Elena
2009 Mexico
Elena
Sometimes we are compelled to share a story, even though we know we cannot fully capture the experience. The story is not unlike the photographer framing a shot in order to capture, remember and share the cherished moment. No matter how you tell the story, no matter how far back you pull your camera’s wide-angled lens, you know that you will never be able to capture the experience in any re-created form. Still, you feel compelled to tell the story, when it is a story of resurrection and hope.
It begins with our Spanish immersion class, traveling to a barranca (ravine) at the edge of Cuernavaca, in the neighborhood called Altavista. We walked for fifteen minutes down an almost vertical pathway to visit the home of Elena, a single mother. She and her four children live in a one-room house that is about twice the size of my church office. The house is made of cement and a corrugated metal roof. The roof is new; only a few months ago the family lived under a roof full of holes that leaked whenever it rained. It rains almost every day in Cuernavaca.
Elena was born in the neighboring state of Guerrero, one of the poorest states in a poor country. She married when she was sixteen and gave birth to her first child in the first year of her marriage. Three more children followed, nearly one every year for the first four years of marriage.

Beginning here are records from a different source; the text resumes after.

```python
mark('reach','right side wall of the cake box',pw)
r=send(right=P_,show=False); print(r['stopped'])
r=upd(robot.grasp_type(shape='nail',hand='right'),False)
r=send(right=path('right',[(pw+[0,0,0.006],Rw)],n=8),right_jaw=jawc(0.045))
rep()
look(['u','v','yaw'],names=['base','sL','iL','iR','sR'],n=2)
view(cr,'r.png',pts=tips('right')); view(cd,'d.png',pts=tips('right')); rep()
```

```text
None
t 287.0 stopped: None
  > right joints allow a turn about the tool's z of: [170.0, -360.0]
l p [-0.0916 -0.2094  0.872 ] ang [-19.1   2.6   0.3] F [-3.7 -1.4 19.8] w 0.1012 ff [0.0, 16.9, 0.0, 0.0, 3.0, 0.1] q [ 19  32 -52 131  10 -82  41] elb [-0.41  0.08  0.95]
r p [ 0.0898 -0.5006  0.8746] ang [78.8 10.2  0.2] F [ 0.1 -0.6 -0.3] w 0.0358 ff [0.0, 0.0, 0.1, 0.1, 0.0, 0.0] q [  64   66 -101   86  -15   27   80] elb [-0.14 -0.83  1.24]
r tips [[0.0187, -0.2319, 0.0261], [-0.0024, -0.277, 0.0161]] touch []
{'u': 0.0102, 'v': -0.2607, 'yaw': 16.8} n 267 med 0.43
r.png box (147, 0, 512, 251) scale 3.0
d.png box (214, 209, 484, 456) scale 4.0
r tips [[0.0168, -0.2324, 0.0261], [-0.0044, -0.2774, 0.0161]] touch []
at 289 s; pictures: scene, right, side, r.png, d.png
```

Elena’s husband was abusive. He threatened to kill her if she left him. She would cry in the night. Whenever she was asked what was wrong, she would only say, “nothing…nothing.” Her own family counseled her to stay in the marriage because her vows are “sacred.” One day she asked her husband if things could change. He told her that “she was a woman and knew nothing; she was a woman and was worthless; she was a woman and was nothing without him.” It was in that moment, she tells us, that she realized he would continue to abuse her. She realized that she would continue to have more children who would only be sent to work from dawn until dark in the fields. And so she decided to take her four children, one only three months old, and leave.
Elena had nowhere to go, except for an aunt she knew in Cuernavaca, a city far from her home. Her aunt helped her find a job cleaning houses and secured a little patch of ground near the bottom of this ravine.

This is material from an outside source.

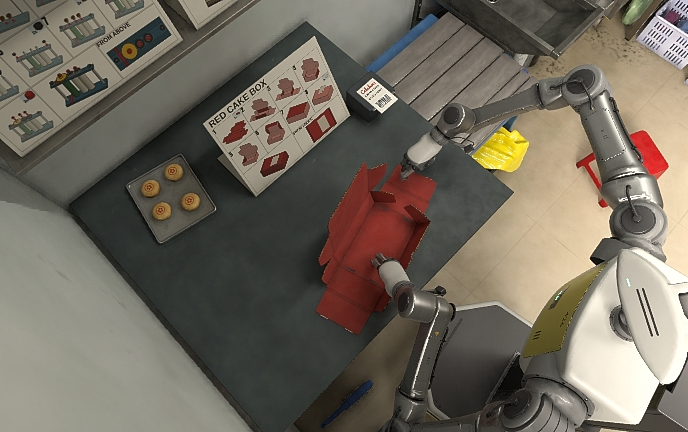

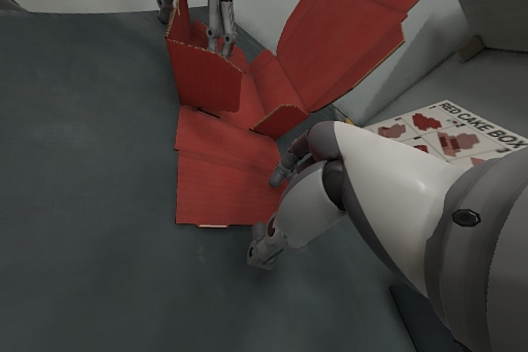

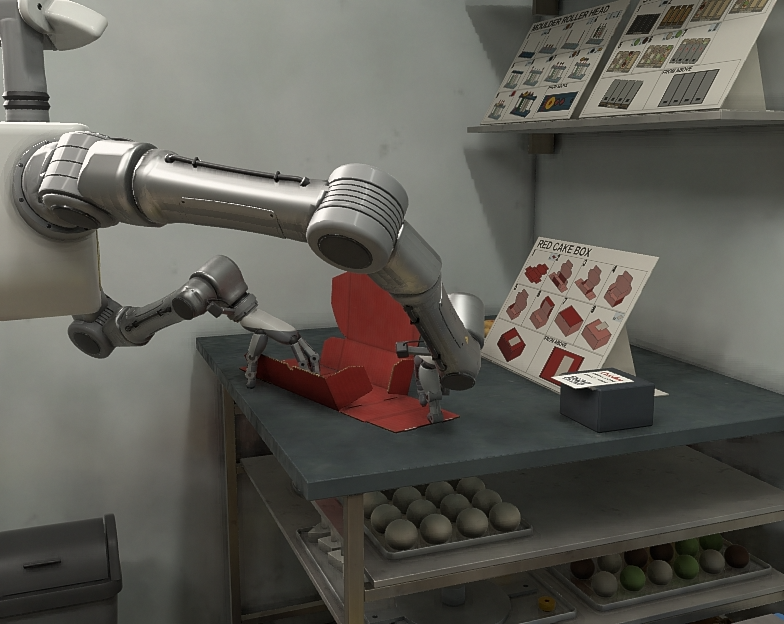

The lack of money makes everything more difficult. In Mexico public education is free, but there is still a 500 peso (about $50 U.S.) registration fee for each child, due on the first day of school. The children are also required to have uniforms, notebooks, pencils, and textbooks, none of which is provided by the school. This family’s income is about 900 pesos (about $90) a week.

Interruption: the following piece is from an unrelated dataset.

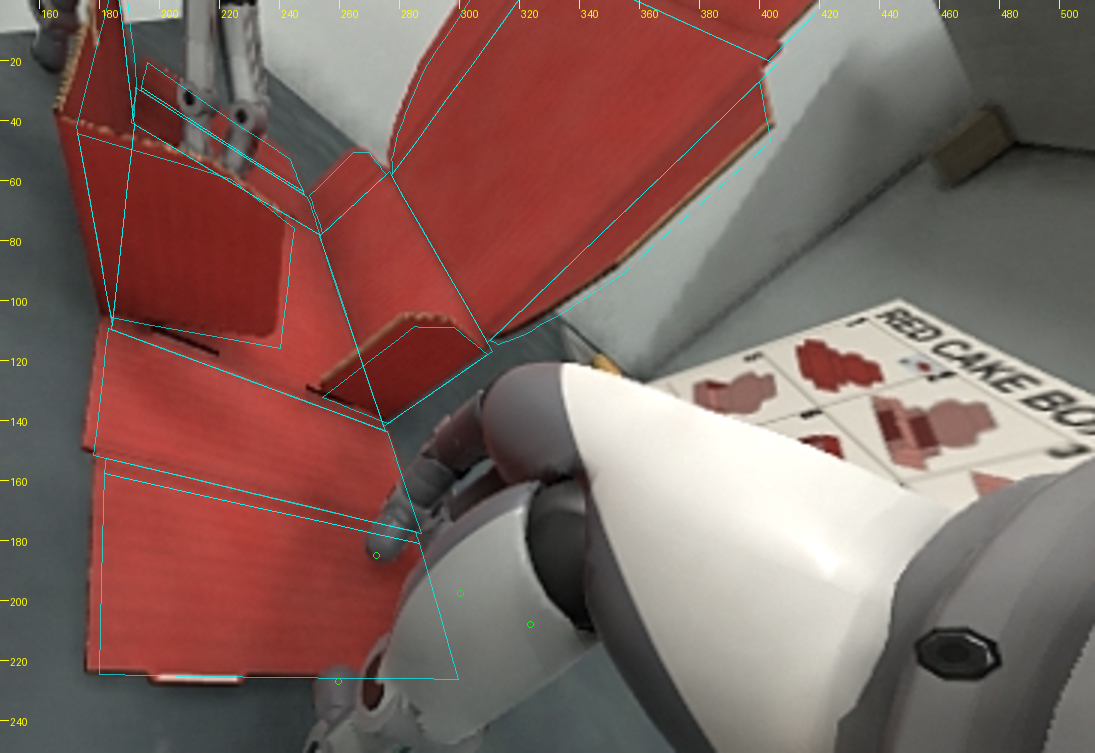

In the face of all of these challenges, there is something impossible happening here, something as impossible as resurrection. In this home there is new life, joy, faith, hope, dreams, laughter and love, mostly love. And it is a firey love, the love that walks miles with four very young children, protecting them from death. It is the kind of love that forbids the children from cursing their abusive father, so that it does not sow bitterness in their young hearts. It is the kind of love that shares with others in the neighborhood, “who are worse off.”
Elena has been a little nervous as she tells us her story, often wiping away tears. But she has a strength, which binds this family in love. “Where did she find her strength?” one of our group asks. Her answer was not in the abstract. She talked about one of our teachers, who she met at church. Our teacher had noticed that she always seemed so sad, often crying during the mass, but she noticed the tenderness Elena shared with her children. They became friends, and our teacher’s small group began to help her in many different ways, offering encouragement, sometimes providing food or school supplies, always providing support and more encouragement.
As we are preparing to leave, one of our teachers tells us why we are here. “You have not been brought here to feel bad for this woman, to think what a sad story it is, what a hard life she leads. You have been brought here to understand that she is not the only one, that her neighbors have similar stories, that there are others throughout the country with stories like this, and that there are people in our communities back home who have stories just like this. They are some of the hardest working people in the world who struggle to afford something as simples a notebooks and pencils for their children at the beginning of the school your. Remember them. You need them as much as they need you.”
My journal entry for this night following our visit calls to mind the beatitudes, which are engraved on the cathedral door in Cuernavaca. In Spanish the verb is “tienen” — so the beatitude reads, “Blessed are those who have the spirit of the poor.” God bless Elena. God bless the poor. God bless those who work with the poor. God bless all your children. God bless us and our spirit.